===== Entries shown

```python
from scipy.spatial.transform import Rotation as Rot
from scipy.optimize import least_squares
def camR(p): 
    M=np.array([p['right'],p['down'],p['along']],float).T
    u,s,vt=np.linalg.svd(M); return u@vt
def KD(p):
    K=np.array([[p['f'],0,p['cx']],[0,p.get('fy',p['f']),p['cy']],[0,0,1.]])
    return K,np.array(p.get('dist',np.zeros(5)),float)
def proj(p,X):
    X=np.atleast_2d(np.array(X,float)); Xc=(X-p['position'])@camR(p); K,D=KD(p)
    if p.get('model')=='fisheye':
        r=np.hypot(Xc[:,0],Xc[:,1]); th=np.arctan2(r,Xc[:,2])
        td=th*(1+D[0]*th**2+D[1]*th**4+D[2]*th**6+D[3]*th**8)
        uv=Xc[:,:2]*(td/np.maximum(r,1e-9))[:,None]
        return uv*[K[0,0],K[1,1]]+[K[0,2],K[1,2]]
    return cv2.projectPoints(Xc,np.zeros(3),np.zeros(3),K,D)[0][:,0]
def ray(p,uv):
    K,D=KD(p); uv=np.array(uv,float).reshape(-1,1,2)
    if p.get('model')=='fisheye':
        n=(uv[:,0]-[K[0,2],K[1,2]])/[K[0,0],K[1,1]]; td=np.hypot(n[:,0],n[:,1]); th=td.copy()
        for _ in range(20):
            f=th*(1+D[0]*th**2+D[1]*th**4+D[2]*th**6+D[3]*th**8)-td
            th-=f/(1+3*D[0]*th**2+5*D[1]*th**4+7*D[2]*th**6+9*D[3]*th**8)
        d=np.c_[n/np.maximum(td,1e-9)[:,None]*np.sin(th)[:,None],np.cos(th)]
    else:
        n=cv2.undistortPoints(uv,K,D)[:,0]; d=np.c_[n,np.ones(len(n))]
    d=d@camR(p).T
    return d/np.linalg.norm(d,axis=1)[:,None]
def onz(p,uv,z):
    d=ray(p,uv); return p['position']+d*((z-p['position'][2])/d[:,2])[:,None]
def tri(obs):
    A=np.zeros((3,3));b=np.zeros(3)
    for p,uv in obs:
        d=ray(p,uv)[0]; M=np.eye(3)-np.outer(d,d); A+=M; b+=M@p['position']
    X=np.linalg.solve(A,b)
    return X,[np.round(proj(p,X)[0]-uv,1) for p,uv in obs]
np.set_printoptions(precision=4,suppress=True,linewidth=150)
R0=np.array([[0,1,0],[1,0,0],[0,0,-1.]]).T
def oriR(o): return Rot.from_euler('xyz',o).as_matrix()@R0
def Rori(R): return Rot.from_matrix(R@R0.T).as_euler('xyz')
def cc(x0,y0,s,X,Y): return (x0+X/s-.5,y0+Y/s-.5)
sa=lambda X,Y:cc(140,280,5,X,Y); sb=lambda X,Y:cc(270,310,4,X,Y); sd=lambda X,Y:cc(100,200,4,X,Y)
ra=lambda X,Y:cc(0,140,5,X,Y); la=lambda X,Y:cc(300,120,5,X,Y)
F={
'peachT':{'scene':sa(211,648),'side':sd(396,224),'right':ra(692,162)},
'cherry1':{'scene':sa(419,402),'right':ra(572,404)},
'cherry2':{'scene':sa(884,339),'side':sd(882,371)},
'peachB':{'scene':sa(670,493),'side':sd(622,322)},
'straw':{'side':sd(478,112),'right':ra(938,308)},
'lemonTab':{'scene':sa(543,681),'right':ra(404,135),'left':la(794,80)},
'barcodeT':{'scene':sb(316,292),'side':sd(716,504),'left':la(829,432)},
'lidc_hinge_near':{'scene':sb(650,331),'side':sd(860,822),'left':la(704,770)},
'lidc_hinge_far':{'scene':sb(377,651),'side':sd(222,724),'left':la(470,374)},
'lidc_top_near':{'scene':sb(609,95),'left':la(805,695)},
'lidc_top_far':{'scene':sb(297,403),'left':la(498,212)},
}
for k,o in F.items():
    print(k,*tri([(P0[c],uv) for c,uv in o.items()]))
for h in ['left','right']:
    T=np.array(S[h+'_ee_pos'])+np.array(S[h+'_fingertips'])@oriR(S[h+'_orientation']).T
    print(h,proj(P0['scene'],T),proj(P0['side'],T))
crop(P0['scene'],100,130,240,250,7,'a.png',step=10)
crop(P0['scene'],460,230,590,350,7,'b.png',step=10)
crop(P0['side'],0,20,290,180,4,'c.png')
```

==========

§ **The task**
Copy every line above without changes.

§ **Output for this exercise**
```python
from scipy.spatial.transform import Rotation as Rot
from scipy.optimize import least_squares
def camR(p): 
    M=np.array([p['right'],p['down'],p['along']],float).T
    u,s,vt=np.linalg.svd(M); return u@vt
def KD(p):
    K=np.array([[p['f'],0,p['cx']],[0,p.get('fy',p['f']),p['cy']],[0,0,1.]])
    return K,np.array(p.get('dist',np.zeros(5)),float)
def proj(p,X):
    X=np.atleast_2d(np.array(X,float)); Xc=(X-p['position'])@camR(p); K,D=KD(p)
    if p.get('model')=='fisheye':
        r=np.hypot(Xc[:,0],Xc[:,1]); th=np.arctan2(r,Xc[:,2])
        td=th*(1+D[0]*th**2+D[1]*th**4+D[2]*th**6+D[3]*th**8)
        uv=Xc[:,:2]*(td/np.maximum(r,1e-9))[:,None]
        return uv*[K[0,0],K[1,1]]+[K[0,2],K[1,2]]
    return cv2.projectPoints(Xc,np.zeros(3),np.zeros(3),K,D)[0][:,0]
def ray(p,uv):
    K,D=KD(p); uv=np.array(uv,float).reshape(-1,1,2)
    if p.get('model')=='fisheye':
        n=(uv[:,0]-[K[0,2],K[1,2]])/[K[0,0],K[1,1]]; td=np.hypot(n[:,0],n[:,1]); th=td.copy()
        for _ in range(20):
            f=th*(1+D[0]*th**2+D[1]*th**4+D[2]*th**6+D[3]*th**8)-td
            th-=f/(1+3*D[0]*th**2+5*D[1]*th**4+7*D[2]*th**6+9*D[3]*th**8)
        d=np.c_[n/np.maximum(td,1e-9)[:,None]*np.sin(th)[:,None],np.cos(th)]
    else:
        n=cv2.undistortPoints(uv,K,D)[:,0]; d=np.c_[n,np.ones(len(n))]
    d=d@camR(p).T
    return d/np.linalg.norm(d,axis=1)[:,None]
def onz(p,uv,z):
    d=ray(p,uv); return p['position']+d*((z-p['position'][2])/d[:,2])[:,None]
def tri(obs):
    A=np.zeros((3,3));b=np.zeros(3)
    for p,uv in obs:
        d=ray(p,uv)[0]; M=np.eye(3)-np.outer(d,d); A+=M; b+=M@p['position']
    X=np.linalg.solve(A,b)
    return X,[np.round(proj(p,X)[0]-uv,1) for p,uv in obs]
np.set_printoptions(precision=4,suppress=True,linewidth=150)
R0=np.array([[0,1,0],[1,0,0],[0,0,-1.]]).T
def oriR(o): return Rot.from_euler('xyz',o).as_matrix()@R0
def Rori(R): return Rot.from_matrix(R@R0.T).as_euler('xyz')
def cc(x0,y0,s,X,Y): return (x0+X/s-.5,y0+Y/s-.5)
sa=lambda X,Y:cc(140,280,5,X,Y); sb=lambda X,Y:cc(270,310,4,X,Y); sd=lambda X,Y:cc(100,200,4,X,Y)
ra=lambda X,Y:cc(0,140,5,X,Y); la=lambda X,Y:cc(300,120,5,X,Y)
F={
'peachT':{'scene':sa(211,648),'side':sd(396,224),'right':ra(692,162)},
'cherry1':{'scene':sa(419,402),'right':ra(572,404)},
'cherry2':{'scene':sa(884,339),'side':sd(882,371)},
'peachB':{'scene':sa(670,493),'side':sd(622,322)},
'straw':{'side':sd(478,112),'right':ra(938,308)},
'lemonTab':{'scene':sa(543,681),'right':ra(404,135),'left':la(794,80)},
'barcodeT':{'scene':sb(316,292),'side':sd(716,504),'left':la(829,432)},
'lidc_hinge_near':{'scene':sb(650,331),'side':sd(860,822),'left':la(704,770)},
'lidc_hinge_far':{'scene':sb(377,651),'side':sd(222,724),'left':la(470,374)},
'lidc_top_near':{'scene':sb(609,95),'left':la(805,695)},
'lidc_top_far':{'scene':sb(297,403),'left':la(498,212)},
}
for k,o in F.items():
    print(k,*tri([(P0[c],uv) for c,uv in o.items()]))
for h in ['left','right']:
    T=np.array(S[h+'_ee_pos'])+np.array(S[h+'_fingertips'])@oriR(S[h+'_orientation']).T
    print(h,proj(P0['scene'],T),proj(P0['side'],T))
crop(P0['scene'],100,130,240,250,7,'a.png',step=10)
crop(P0['scene'],460,230,590,350,7,'b.png',step=10)
crop(P0['side'],0,20,290,180,4,'c.png')
```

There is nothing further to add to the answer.